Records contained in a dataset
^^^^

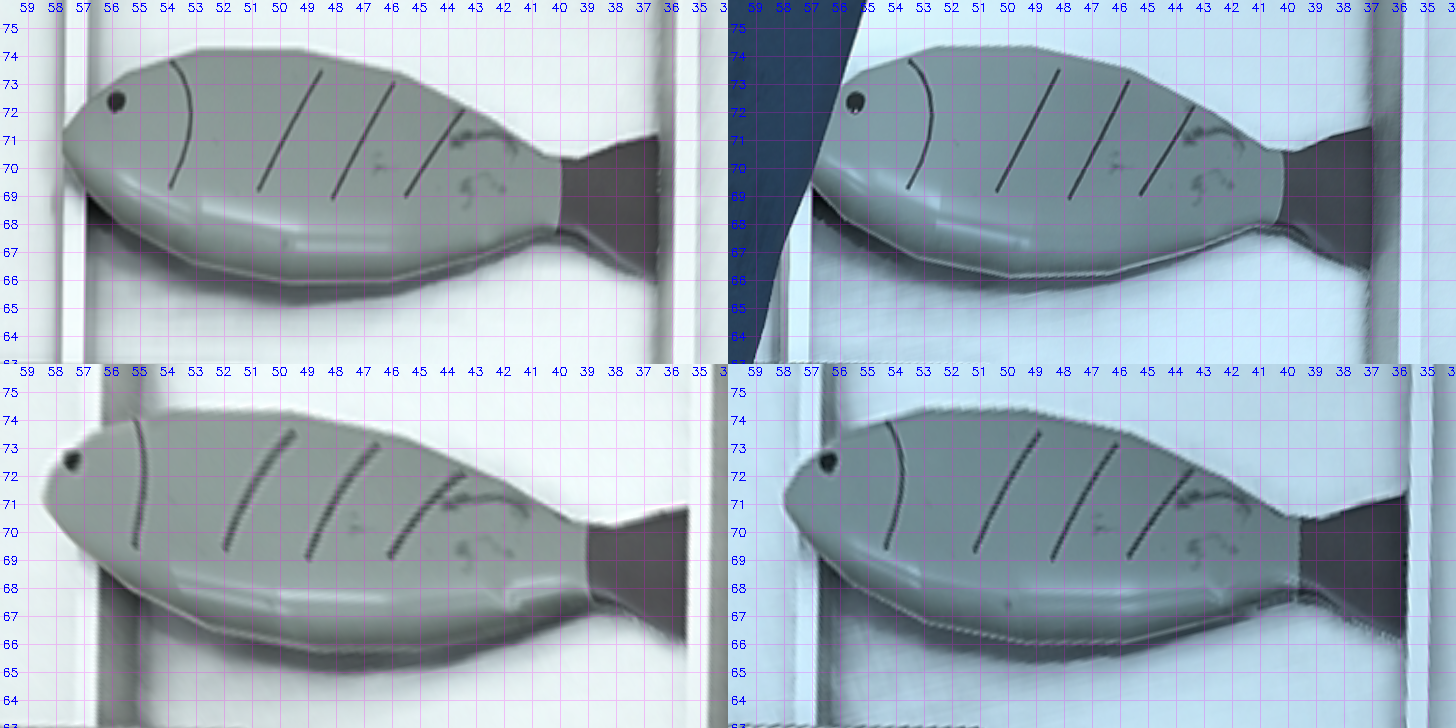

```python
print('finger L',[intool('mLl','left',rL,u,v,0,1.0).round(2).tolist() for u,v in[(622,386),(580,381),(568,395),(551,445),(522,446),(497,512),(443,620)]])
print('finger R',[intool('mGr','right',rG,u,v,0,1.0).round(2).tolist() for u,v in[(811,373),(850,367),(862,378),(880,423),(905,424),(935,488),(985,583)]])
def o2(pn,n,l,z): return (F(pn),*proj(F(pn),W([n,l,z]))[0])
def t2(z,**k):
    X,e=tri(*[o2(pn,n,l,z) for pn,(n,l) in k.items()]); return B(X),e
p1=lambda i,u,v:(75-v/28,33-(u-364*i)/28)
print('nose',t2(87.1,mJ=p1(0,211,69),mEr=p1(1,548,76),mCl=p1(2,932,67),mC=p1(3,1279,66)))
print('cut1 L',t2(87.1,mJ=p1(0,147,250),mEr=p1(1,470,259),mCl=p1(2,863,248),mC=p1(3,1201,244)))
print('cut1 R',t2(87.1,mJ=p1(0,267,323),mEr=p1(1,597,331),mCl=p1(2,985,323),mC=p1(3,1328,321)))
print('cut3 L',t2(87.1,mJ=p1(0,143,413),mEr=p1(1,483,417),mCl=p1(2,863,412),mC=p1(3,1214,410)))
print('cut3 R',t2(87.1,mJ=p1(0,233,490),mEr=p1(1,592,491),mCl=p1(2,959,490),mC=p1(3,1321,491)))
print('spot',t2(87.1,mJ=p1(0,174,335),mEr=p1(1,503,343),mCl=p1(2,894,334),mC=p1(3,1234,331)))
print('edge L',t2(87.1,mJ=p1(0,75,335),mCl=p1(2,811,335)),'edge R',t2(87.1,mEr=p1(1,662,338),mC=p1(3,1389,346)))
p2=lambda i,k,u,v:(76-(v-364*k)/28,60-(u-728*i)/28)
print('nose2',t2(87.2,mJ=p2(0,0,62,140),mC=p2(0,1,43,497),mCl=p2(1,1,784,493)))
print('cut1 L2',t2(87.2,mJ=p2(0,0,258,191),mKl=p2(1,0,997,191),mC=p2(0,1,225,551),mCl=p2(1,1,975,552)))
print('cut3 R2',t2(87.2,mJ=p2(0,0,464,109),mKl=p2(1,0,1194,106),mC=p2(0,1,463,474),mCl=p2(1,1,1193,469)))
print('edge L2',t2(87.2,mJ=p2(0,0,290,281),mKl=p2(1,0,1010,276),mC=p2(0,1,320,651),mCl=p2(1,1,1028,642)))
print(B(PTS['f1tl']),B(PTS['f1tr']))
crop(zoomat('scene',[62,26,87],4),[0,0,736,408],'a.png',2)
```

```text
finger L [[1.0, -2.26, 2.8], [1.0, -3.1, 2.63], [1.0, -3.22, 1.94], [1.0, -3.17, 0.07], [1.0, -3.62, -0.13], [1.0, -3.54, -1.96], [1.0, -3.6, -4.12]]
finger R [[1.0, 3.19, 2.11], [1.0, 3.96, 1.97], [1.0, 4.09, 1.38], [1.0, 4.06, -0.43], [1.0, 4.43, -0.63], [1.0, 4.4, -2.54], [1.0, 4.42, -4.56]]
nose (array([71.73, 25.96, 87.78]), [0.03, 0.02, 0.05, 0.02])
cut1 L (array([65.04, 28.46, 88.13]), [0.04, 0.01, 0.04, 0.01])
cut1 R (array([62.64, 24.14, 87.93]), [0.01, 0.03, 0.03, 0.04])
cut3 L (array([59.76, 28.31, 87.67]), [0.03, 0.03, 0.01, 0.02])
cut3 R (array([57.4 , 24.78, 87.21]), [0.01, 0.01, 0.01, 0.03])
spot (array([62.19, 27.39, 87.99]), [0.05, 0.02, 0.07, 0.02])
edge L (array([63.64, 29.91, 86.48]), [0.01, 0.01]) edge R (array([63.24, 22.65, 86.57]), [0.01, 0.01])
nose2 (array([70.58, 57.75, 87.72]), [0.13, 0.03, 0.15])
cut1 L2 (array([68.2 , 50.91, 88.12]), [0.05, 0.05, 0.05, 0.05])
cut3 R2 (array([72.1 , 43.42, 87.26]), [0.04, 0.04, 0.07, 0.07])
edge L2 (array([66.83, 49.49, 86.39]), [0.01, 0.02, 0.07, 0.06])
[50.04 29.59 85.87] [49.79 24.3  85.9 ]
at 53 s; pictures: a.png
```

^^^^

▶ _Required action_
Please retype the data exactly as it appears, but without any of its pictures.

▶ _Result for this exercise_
```python
print('finger L',[intool('mLl','left',rL,u,v,0,1.0).round(2).tolist() for u,v in[(622,386),(580,381),(568,395),(551,445),(522,446),(497,512),(443,620)]])
print('finger R',[intool('mGr','right',rG,u,v,0,1.0).round(2).tolist() for u,v in[(811,373),(850,367),(862,378),(880,423),(905,424),(935,488),(985,583)]])
def o2(pn,n,l,z): return (F(pn),*proj(F(pn),W([n,l,z]))[0])
def t2(z,**k):
    X,e=tri(*[o2(pn,n,l,z) for pn,(n,l) in k.items()]); return B(X),e
p1=lambda i,u,v:(75-v/28,33-(u-364*i)/28)
print('nose',t2(87.1,mJ=p1(0,211,69),mEr=p1(1,548,76),mCl=p1(2,932,67),mC=p1(3,1279,66)))
print('cut1 L',t2(87.1,mJ=p1(0,147,250),mEr=p1(1,470,259),mCl=p1(2,863,248),mC=p1(3,1201,244)))
print('cut1 R',t2(87.1,mJ=p1(0,267,323),mEr=p1(1,597,331),mCl=p1(2,985,323),mC=p1(3,1328,321)))
print('cut3 L',t2(87.1,mJ=p1(0,143,413),mEr=p1(1,483,417),mCl=p1(2,863,412),mC=p1(3,1214,410)))
print('cut3 R',t2(87.1,mJ=p1(0,233,490),mEr=p1(1,592,491),mCl=p1(2,959,490),mC=p1(3,1321,491)))
print('spot',t2(87.1,mJ=p1(0,174,335),mEr=p1(1,503,343),mCl=p1(2,894,334),mC=p1(3,1234,331)))
print('edge L',t2(87.1,mJ=p1(0,75,335),mCl=p1(2,811,335)),'edge R',t2(87.1,mEr=p1(1,662,338),mC=p1(3,1389,346)))
p2=lambda i,k,u,v:(76-(v-364*k)/28,60-(u-728*i)/28)
print('nose2',t2(87.2,mJ=p2(0,0,62,140),mC=p2(0,1,43,497),mCl=p2(1,1,784,493)))
print('cut1 L2',t2(87.2,mJ=p2(0,0,258,191),mKl=p2(1,0,997,191),mC=p2(0,1,225,551),mCl=p2(1,1,975,552)))
print('cut3 R2',t2(87.2,mJ=p2(0,0,464,109),mKl=p2(1,0,1194,106),mC=p2(0,1,463,474),mCl=p2(1,1,1193,469)))
print('edge L2',t2(87.2,mJ=p2(0,0,290,281),mKl=p2(1,0,1010,276),mC=p2(0,1,320,651),mCl=p2(1,1,1028,642)))
print(B(PTS['f1tl']),B(PTS['f1tr']))
crop(zoomat('scene',[62,26,87],4),[0,0,736,408],'a.png',2)
```

```text
finger L [[1.0, -2.26, 2.8], [1.0, -3.1, 2.63], [1.0, -3.22, 1.94], [1.0, -3.17, 0.07], [1.0, -3.62, -0.13], [1.0, -3.54, -1.96], [1.0, -3.6, -4.12]]
finger R [[1.0, 3.19, 2.11], [1.0, 3.96, 1.97], [1.0, 4.09, 1.38], [1.0, 4.06, -0.43], [1.0, 4.43, -0.63], [1.0, 4.4, -2.54], [1.0, 4.42, -4.56]]
nose (array([71.73, 25.96, 87.78]), [0.03, 0.02, 0.05, 0.02])
cut1 L (array([65.04, 28.46, 88.13]), [0.04, 0.01, 0.04, 0.01])
cut1 R (array([62.64, 24.14, 87.93]), [0.01, 0.03, 0.03, 0.04])
cut3 L (array([59.76, 28.31, 87.67]), [0.03, 0.03, 0.01, 0.02])
cut3 R (array([57.4 , 24.78, 87.21]), [0.01, 0.01, 0.01, 0.03])
spot (array([62.19, 27.39, 87.99]), [0.05, 0.02, 0.07, 0.02])
edge L (array([63.64, 29.91, 86.48]), [0.01, 0.01]) edge R (array([63.24, 22.65, 86.57]), [0.01, 0.01])
nose2 (array([70.58, 57.75, 87.72]), [0.13, 0.03, 0.15])
cut1 L2 (array([68.2 , 50.91, 88.12]), [0.05, 0.05, 0.05, 0.05])
cut3 R2 (array([72.1 , 43.42, 87.26]), [0.04, 0.04, 0.07, 0.07])
edge L2 (array([66.83, 49.49, 86.39]), [0.01, 0.02, 0.07, 0.06])
[50.04 29.59 85.87] [49.79 24.3  85.9 ]
at 53 s; pictures: a.png
```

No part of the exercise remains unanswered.